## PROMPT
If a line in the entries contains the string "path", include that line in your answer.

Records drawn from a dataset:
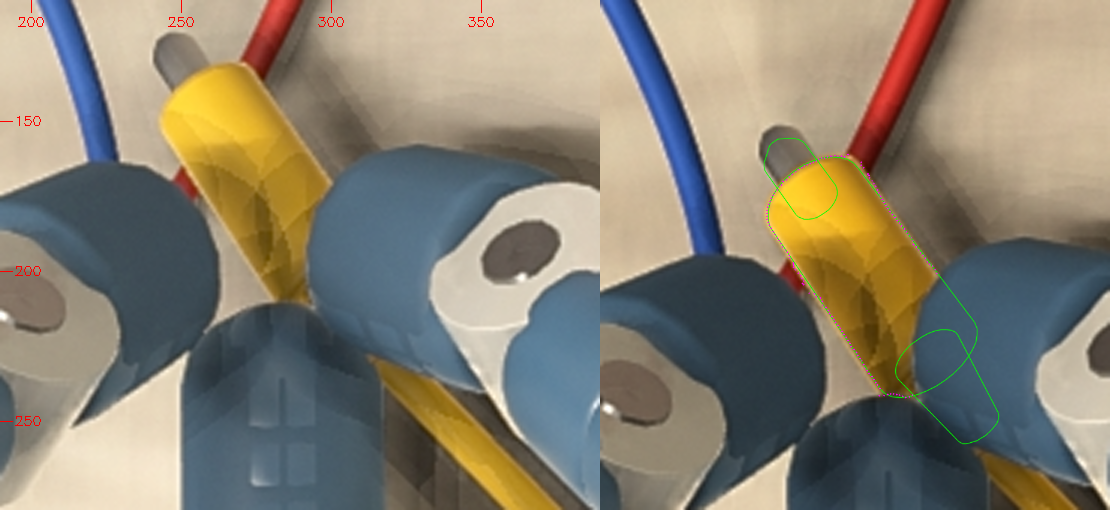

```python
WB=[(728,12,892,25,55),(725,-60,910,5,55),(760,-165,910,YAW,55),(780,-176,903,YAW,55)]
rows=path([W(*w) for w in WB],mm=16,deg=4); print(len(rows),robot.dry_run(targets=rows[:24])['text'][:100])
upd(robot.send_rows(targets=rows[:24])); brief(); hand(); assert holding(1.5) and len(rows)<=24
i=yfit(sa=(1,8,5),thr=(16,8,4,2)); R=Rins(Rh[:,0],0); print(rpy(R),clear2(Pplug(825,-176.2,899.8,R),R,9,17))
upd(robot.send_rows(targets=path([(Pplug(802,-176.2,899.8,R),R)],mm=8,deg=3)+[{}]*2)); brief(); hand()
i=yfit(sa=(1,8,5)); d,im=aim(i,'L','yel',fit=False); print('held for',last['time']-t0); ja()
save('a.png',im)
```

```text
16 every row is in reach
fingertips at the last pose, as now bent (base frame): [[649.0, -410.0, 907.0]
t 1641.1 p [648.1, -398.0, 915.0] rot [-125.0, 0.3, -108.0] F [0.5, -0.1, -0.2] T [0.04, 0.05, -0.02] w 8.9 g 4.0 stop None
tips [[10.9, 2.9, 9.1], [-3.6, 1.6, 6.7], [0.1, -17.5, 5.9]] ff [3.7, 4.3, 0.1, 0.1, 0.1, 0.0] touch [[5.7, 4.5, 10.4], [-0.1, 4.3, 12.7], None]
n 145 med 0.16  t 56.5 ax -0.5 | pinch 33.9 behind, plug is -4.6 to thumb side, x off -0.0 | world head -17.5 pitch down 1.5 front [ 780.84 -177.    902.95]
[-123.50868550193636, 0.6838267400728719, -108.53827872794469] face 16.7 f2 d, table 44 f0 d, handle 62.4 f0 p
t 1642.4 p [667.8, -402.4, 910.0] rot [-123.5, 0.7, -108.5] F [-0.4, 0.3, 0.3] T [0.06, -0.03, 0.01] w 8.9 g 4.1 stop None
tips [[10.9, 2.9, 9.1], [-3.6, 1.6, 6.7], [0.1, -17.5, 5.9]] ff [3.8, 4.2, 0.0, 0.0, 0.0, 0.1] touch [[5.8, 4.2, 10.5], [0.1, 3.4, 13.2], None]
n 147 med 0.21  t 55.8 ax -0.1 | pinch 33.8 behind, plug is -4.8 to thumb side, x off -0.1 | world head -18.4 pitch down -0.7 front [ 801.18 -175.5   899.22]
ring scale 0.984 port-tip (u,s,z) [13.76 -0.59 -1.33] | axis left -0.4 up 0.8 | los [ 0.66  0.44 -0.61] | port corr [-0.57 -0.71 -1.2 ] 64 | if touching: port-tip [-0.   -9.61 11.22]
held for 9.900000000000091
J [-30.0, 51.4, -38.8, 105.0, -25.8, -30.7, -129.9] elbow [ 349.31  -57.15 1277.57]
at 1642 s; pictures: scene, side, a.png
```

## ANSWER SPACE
rows=path([W(*w) for w in WB],mm=16,deg=4); print(len(rows),robot.dry_run(targets=rows[:24])['text'][:100])
upd(robot.send_rows(targets=path([(Pplug(802,-176.2,899.8,R),R)],mm=8,deg=3)+[{}]*2)); brief(); hand()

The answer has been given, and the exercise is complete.